The iconic image of American photographer Lee Miller in Adolf Hitler's bathtub in Munich. The image was taken on April 30, 1945, the day Hitler committed suicide in Berlin
By David Leafe
The first thing you notice about the
photograph is the astonishing beauty of the woman posing naked in the
bathtub, then your eye is drawn to a far more sinister detail. Next to
the soap dish is a portrait of the man whose bathroom she has
appropriated: Adolf Hitler.
Snapped
at the Fuhrer’s abandoned apartment in Munich on April 30, 1945, the
day he committed suicide in Berlin, this photographic scoop was every
bit as daring and unconventional as the woman in the tub herself —
fashion model turned war correspondent Lee Miller.
Described
by one colleague as ‘an American free spirit wrapped in the body of a
Greek goddess’, the legendary beauty once had the mould for a new design
of champagne glass taken from her breast; she seduced dozens of men,
including Charlie Chaplin and Pablo Picasso — but she was no dumb
blonde.
One of only two women combat
photographers during World War II, she was also one of the few female
correspondents who ventured into the liberated concentration camps.
Her
images of emaciated survivors and badly beaten Nazi guards rescued from
the hands of their former victims by Allied troops — along with others
of Nazi families who committed suicide as the Allies advanced — retain
their devastating power to this day. Now her reputation as one of the
most extraordinary photographers of the 20th century seems set to grow
even further.
As images of her steal the
show at the National Portrait Gallery’s new exhibition devoted to Man
Ray — the Surrealist photographer and artist whose lover and muse she
was for three years — her son, Antony Penrose, has announced the
discovery of thousands of her hitherto unseen negatives at the family
farmhouse in Sussex where — as Lady Penrose — she lived until her death
from cancer in 1977.
Available
online from the end of next month, and including shots of the
liberation of Paris in 1944, they will give fascinating new insights
into her career. But they are unlikely to explain one of the great
mysteries of her life.
Lee Miller in a bathing costume, posing for her lover, the photographer Man Ray
Why did a woman who had established
herself as one of the most creative and free-spirited female icons of
her age hang up her camera and abandon it all for the life of a country
housewife, spending much of her time, according to her son, ‘in a state
of depression and alcohol abuse’?
This
decline is usually attributed to her suffering undiagnosed
post-traumatic stress disorder, and the horrors she witnessed in the war
were certainly enough to haunt anyone.
Only
hours before that iconic image in Hitler’s bathroom was taken by her
wartime lover David Scherman, a photographer for Life magazine, she had
worn the heavy army boots pictured next to the bath while capturing the
horrors at Dachau.
But it’s another photograph of Miller, again sitting naked in a bathtub, that may help explain her desolation in later life.
This
image was captured in 1930, when she was 23, and the man behind the
lens — as he was for numerous other nude studies of her over the years —
was her father, Theodore Miller.
Their
closeness is illustrated in the new exhibition of work by Man Ray. The
artist himself became so besotted with Miller that he insisted they be
linked by a golden chain when they were out together — but he could not
hope to compete with her father’s place in her affections.
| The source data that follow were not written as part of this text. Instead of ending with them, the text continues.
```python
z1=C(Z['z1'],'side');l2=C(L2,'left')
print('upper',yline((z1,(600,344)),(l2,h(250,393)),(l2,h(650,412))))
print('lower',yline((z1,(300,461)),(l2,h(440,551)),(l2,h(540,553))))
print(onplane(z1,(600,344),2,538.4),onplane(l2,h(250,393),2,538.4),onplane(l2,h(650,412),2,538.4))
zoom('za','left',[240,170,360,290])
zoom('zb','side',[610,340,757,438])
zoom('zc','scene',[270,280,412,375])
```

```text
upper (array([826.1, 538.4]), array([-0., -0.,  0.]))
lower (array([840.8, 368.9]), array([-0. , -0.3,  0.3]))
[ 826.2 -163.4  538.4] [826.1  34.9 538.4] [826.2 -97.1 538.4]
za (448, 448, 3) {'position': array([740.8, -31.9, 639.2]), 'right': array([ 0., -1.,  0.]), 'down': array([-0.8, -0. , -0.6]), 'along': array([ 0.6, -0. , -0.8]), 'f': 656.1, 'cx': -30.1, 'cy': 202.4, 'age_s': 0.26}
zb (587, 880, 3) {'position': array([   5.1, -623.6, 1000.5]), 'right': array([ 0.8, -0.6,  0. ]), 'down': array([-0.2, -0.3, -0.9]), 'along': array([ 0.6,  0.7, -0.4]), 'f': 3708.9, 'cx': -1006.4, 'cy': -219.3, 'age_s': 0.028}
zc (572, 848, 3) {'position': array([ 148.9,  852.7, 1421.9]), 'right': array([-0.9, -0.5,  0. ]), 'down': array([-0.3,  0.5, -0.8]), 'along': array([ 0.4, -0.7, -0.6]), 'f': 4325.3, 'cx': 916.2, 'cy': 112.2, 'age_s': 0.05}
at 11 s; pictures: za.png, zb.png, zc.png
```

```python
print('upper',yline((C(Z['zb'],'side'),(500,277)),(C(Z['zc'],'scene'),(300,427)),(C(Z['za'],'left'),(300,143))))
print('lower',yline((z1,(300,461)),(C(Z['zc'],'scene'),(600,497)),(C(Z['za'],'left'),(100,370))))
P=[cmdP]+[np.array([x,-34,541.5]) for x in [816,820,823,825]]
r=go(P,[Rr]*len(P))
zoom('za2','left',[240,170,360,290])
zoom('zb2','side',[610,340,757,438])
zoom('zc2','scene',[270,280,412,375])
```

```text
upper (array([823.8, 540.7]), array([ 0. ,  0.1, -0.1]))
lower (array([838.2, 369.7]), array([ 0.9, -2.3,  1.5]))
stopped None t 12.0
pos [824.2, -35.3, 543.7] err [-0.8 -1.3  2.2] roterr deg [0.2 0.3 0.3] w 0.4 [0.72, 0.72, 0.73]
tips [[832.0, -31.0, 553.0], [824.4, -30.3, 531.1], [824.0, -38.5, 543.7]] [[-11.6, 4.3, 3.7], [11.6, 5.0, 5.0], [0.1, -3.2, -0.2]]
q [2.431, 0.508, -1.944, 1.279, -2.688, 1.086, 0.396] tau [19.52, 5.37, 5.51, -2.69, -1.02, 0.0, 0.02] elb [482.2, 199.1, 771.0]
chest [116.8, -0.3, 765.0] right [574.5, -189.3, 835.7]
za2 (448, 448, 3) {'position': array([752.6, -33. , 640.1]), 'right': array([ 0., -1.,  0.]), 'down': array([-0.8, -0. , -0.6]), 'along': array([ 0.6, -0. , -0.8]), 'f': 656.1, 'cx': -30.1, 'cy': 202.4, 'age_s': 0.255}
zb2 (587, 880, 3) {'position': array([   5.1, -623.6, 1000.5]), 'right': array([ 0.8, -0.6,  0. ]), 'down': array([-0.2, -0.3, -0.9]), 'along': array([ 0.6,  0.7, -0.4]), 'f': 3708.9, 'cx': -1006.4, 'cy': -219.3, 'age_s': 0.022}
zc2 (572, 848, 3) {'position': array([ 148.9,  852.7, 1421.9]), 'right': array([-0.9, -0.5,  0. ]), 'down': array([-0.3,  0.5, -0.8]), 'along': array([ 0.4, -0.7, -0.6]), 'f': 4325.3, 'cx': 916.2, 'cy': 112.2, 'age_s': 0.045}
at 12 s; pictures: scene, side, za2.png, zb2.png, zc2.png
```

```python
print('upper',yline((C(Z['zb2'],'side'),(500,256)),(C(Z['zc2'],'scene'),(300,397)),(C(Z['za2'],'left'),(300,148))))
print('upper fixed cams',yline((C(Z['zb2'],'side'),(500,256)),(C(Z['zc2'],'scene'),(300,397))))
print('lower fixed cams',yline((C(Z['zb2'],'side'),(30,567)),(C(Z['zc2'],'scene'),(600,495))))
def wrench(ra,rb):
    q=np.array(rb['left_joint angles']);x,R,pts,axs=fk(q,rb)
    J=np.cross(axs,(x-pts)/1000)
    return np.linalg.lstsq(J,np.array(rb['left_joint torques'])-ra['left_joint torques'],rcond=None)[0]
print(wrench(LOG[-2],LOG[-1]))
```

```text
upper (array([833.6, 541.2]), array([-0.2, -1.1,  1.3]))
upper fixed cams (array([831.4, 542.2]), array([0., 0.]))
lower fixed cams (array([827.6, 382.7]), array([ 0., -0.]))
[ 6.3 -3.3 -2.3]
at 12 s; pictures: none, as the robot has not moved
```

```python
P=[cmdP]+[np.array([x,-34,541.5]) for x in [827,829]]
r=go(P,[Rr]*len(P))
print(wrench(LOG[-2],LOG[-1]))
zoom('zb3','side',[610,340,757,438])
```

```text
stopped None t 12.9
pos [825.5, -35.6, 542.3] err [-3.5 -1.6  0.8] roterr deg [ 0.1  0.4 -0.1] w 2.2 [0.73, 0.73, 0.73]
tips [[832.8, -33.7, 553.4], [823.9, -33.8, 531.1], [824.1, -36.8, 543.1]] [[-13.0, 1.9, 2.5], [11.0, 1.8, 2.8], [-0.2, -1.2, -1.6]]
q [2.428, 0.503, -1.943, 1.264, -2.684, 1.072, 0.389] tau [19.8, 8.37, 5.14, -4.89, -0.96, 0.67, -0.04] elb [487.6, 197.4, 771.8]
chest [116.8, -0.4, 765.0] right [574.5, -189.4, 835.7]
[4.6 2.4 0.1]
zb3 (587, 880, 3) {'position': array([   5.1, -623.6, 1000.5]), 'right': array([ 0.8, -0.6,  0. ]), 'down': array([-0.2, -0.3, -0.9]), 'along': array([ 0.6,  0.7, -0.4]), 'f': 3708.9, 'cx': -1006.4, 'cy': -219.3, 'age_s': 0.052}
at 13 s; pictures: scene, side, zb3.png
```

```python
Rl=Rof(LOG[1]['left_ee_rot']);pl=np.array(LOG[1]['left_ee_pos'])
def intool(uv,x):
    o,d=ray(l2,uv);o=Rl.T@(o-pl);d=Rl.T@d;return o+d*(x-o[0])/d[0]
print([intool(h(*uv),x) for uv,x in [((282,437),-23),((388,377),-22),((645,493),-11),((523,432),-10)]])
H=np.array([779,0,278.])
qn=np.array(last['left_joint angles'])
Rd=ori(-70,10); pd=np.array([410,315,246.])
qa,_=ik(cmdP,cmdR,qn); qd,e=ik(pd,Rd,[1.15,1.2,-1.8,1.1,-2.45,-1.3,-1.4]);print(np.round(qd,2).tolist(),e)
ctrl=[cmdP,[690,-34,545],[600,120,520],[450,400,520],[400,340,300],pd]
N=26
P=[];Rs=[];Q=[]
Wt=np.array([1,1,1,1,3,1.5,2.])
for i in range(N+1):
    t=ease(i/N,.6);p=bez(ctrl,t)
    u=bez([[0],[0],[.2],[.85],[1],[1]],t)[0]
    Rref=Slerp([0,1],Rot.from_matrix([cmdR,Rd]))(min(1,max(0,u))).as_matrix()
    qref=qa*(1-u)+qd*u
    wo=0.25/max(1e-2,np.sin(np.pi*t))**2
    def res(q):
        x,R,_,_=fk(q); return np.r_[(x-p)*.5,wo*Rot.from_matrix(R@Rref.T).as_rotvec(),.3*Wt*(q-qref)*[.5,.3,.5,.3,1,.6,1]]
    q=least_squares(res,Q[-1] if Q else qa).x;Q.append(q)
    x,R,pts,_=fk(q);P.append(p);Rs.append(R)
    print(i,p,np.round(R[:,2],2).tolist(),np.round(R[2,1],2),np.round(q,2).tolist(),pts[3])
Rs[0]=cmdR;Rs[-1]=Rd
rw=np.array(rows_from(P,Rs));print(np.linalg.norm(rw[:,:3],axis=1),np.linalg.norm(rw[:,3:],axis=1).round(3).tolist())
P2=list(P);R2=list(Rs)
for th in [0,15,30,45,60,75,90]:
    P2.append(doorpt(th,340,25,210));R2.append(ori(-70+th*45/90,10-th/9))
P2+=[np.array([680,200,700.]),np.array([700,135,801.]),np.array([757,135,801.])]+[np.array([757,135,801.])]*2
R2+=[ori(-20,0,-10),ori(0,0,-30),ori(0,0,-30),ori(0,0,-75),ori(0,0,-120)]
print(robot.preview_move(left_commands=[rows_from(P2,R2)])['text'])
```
Father and daughter’s unsettling bond became clear when Theodore visited Lee and Man Ray in Paris in December 1930.
During
this time, according to Carolyn Burke, author of Lee Miller: A Life,
‘Theodore relished the opportunity to do as many nude studies as he
could schedule’.
These
included shots of his daughter cavorting naked on her bed with stunning
young female models hired specially for the occasion.
Burke describes one photograph Theodore took of her with a woman called Tytia as stopping ‘just short of lesbian sex’.
In
solo poses for her father, Lee lies with her back arched over the bed,
or with her legs up against the wall. All of which leads Burke to wonder
what went through Man Ray’s head as he watched the two of them
together.
Was there
some significance in the poses of father and daughter taken by Man Ray
and on show in the current exhibition. In these, sitting on her father’s
lap and with her arms around his neck, Lee ‘nestles on his shoulder,
gazes tenderly at him, and rests her head on his as if she felt utterly
safe,’ writes Burke.
Lee Miller (right) with art critic Frederick
Laws (left) at a theatre performance in 1950. In her later years Miller
suffered from depression
To the casual observer, indeed,
they seem more like portraits of a young woman and her far older lover
than of father and daughter.
What
point Man Ray was trying to make with the pictures is open to question,
but Theodore’s naked photo sessions with Lee are certainly all the
more disturbing for the circumstances in which they began.
When
Antony Penrose began writing a biography of his mother after her death,
he discovered a secret that she had taken to her grave.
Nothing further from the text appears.